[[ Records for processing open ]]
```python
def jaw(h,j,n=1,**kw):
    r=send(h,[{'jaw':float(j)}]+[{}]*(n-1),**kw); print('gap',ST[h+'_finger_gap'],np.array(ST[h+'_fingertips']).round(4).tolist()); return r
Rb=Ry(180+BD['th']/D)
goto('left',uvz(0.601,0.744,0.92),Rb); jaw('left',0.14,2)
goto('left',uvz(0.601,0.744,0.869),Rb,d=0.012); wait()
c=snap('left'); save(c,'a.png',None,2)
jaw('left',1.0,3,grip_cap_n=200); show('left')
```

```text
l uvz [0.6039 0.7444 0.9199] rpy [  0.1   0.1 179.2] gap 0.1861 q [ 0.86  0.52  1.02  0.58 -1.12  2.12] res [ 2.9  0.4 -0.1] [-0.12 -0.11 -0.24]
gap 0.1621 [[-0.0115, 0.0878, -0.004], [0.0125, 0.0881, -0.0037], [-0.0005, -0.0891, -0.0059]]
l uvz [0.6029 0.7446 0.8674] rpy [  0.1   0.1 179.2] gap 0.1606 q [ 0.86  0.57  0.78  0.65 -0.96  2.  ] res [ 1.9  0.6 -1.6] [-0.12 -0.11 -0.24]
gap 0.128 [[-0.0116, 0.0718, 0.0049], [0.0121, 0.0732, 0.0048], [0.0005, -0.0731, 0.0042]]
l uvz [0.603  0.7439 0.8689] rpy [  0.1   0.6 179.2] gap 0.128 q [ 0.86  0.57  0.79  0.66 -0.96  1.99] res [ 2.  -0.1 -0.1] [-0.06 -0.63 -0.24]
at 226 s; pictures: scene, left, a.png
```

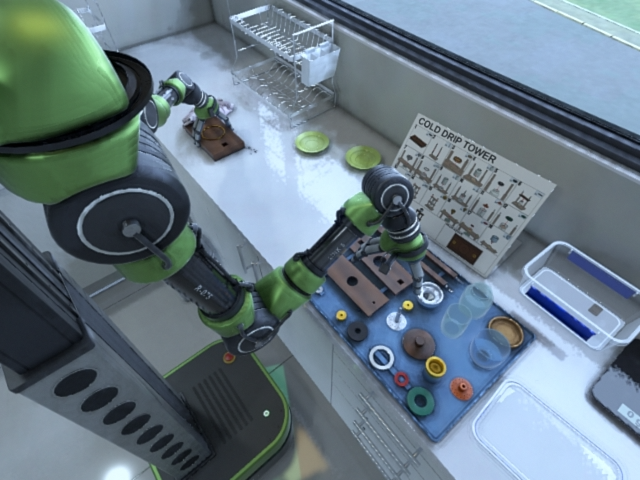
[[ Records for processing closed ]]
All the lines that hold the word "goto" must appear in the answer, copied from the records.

goto('left',uvz(0.601,0.744,0.92),Rb); jaw('left',0.14,2)
goto('left',uvz(0.601,0.744,0.869),Rb,d=0.012); wait()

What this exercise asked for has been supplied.